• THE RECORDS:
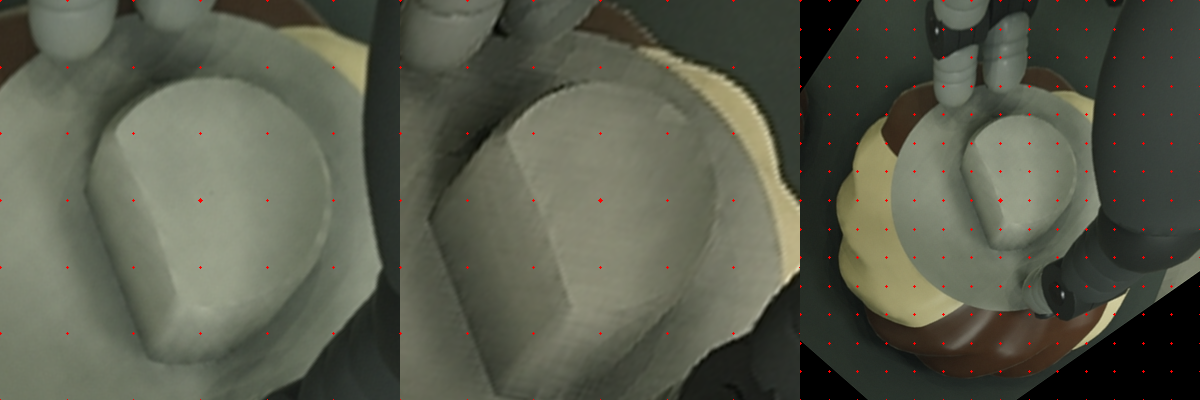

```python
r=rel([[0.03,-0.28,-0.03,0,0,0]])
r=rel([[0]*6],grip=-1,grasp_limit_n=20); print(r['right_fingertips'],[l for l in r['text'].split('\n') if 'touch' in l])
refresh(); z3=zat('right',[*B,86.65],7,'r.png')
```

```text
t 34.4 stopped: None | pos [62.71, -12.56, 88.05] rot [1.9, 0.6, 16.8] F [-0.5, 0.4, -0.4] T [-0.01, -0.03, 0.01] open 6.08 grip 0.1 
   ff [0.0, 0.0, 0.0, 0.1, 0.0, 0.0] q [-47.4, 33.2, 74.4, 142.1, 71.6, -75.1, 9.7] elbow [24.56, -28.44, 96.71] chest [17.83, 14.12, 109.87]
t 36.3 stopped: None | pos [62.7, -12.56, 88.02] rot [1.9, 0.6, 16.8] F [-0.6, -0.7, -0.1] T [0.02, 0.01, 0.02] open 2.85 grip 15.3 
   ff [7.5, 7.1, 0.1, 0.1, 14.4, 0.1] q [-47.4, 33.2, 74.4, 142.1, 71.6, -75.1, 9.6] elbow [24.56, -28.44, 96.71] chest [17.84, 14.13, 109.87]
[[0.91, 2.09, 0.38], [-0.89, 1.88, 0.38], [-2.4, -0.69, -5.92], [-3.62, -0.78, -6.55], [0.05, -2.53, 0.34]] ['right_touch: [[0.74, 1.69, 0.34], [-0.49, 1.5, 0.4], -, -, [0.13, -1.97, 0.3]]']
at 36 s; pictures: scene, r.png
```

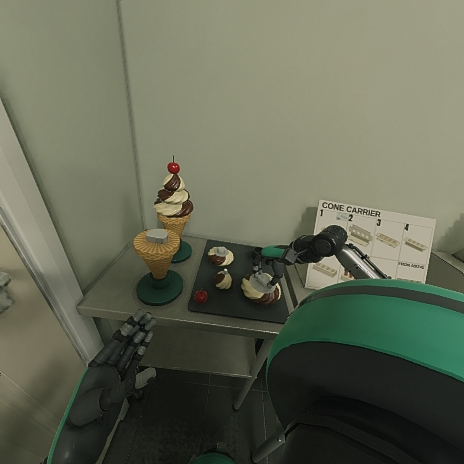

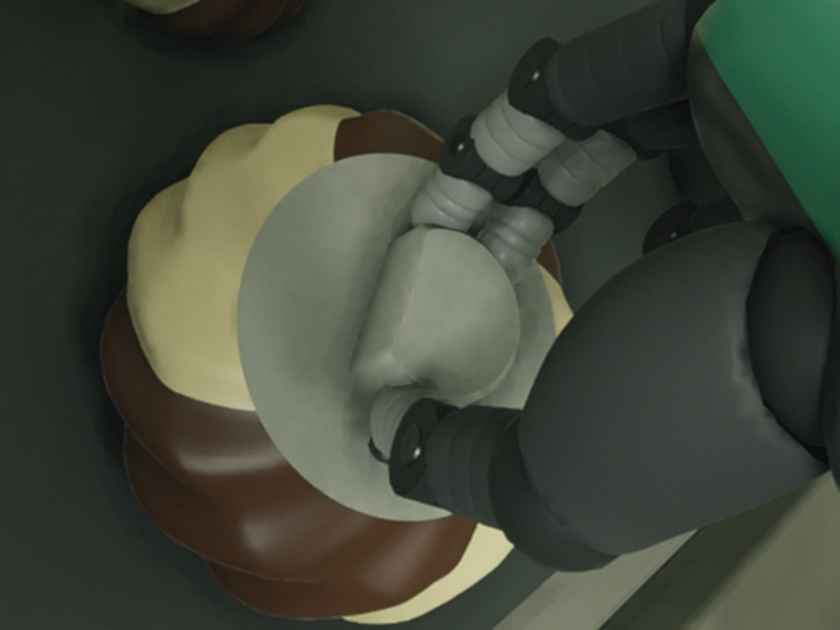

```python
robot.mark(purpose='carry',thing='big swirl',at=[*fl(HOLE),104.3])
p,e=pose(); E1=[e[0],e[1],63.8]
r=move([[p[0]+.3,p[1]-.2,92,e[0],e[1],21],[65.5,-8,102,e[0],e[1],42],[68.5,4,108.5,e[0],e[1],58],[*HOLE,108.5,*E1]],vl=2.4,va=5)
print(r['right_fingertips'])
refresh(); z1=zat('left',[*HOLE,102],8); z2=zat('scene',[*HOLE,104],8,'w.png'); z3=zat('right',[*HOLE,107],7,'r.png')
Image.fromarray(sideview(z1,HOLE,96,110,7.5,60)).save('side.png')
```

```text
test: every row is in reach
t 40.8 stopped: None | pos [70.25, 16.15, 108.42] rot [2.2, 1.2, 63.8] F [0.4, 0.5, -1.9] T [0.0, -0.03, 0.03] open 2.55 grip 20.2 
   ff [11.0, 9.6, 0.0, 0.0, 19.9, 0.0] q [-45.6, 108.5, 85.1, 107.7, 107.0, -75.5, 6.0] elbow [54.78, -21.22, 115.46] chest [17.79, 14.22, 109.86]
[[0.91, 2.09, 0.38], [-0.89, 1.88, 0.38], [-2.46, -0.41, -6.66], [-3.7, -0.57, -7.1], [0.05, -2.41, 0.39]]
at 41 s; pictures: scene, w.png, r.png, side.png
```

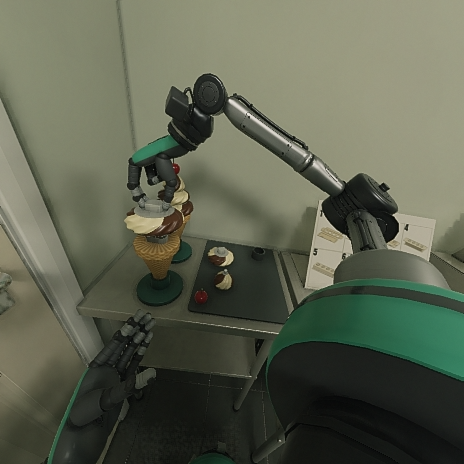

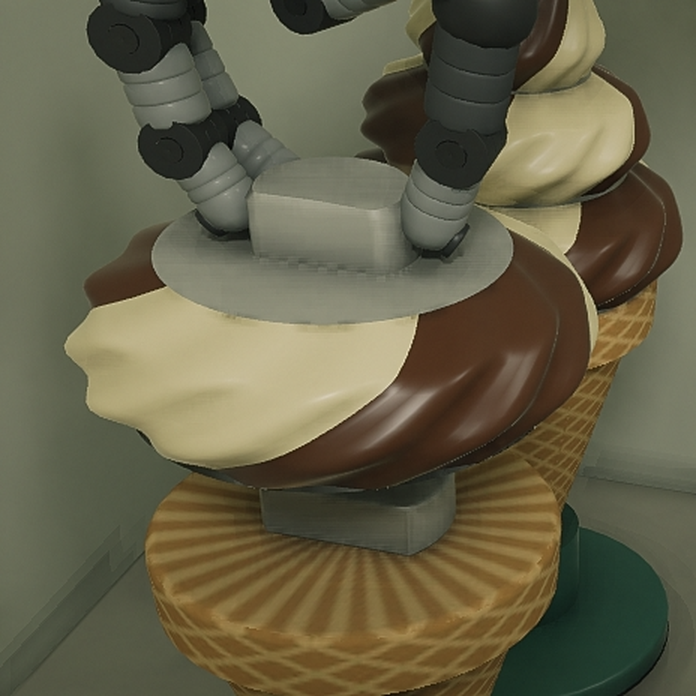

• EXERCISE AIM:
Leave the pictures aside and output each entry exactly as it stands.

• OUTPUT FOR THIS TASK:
```python
r=rel([[0.03,-0.28,-0.03,0,0,0]])
r=rel([[0]*6],grip=-1,grasp_limit_n=20); print(r['right_fingertips'],[l for l in r['text'].split('\n') if 'touch' in l])
refresh(); z3=zat('right',[*B,86.65],7,'r.png')
```

```text
t 34.4 stopped: None | pos [62.71, -12.56, 88.05] rot [1.9, 0.6, 16.8] F [-0.5, 0.4, -0.4] T [-0.01, -0.03, 0.01] open 6.08 grip 0.1 
   ff [0.0, 0.0, 0.0, 0.1, 0.0, 0.0] q [-47.4, 33.2, 74.4, 142.1, 71.6, -75.1, 9.7] elbow [24.56, -28.44, 96.71] chest [17.83, 14.12, 109.87]
t 36.3 stopped: None | pos [62.7, -12.56, 88.02] rot [1.9, 0.6, 16.8] F [-0.6, -0.7, -0.1] T [0.02, 0.01, 0.02] open 2.85 grip 15.3 
   ff [7.5, 7.1, 0.1, 0.1, 14.4, 0.1] q [-47.4, 33.2, 74.4, 142.1, 71.6, -75.1, 9.6] elbow [24.56, -28.44, 96.71] chest [17.84, 14.13, 109.87]
[[0.91, 2.09, 0.38], [-0.89, 1.88, 0.38], [-2.4, -0.69, -5.92], [-3.62, -0.78, -6.55], [0.05, -2.53, 0.34]] ['right_touch: [[0.74, 1.69, 0.34], [-0.49, 1.5, 0.4], -, -, [0.13, -1.97, 0.3]]']
at 36 s; pictures: scene, r.png
```



```python
robot.mark(purpose='carry',thing='big swirl',at=[*fl(HOLE),104.3])
p,e=pose(); E1=[e[0],e[1],63.8]
r=move([[p[0]+.3,p[1]-.2,92,e[0],e[1],21],[65.5,-8,102,e[0],e[1],42],[68.5,4,108.5,e[0],e[1],58],[*HOLE,108.5,*E1]],vl=2.4,va=5)
print(r['right_fingertips'])
refresh(); z1=zat('left',[*HOLE,102],8); z2=zat('scene',[*HOLE,104],8,'w.png'); z3=zat('right',[*HOLE,107],7,'r.png')
Image.fromarray(sideview(z1,HOLE,96,110,7.5,60)).save('side.png')
```

```text
test: every row is in reach
t 40.8 stopped: None | pos [70.25, 16.15, 108.42] rot [2.2, 1.2, 63.8] F [0.4, 0.5, -1.9] T [0.0, -0.03, 0.03] open 2.55 grip 20.2 
   ff [11.0, 9.6, 0.0, 0.0, 19.9, 0.0] q [-45.6, 108.5, 85.1, 107.7, 107.0, -75.5, 6.0] elbow [54.78, -21.22, 115.46] chest [17.79, 14.22, 109.86]
[[0.91, 2.09, 0.38], [-0.89, 1.88, 0.38], [-2.46, -0.41, -6.66], [-3.7, -0.57, -7.1], [0.05, -2.41, 0.39]]
at 41 s; pictures: scene, w.png, r.png, side.png
```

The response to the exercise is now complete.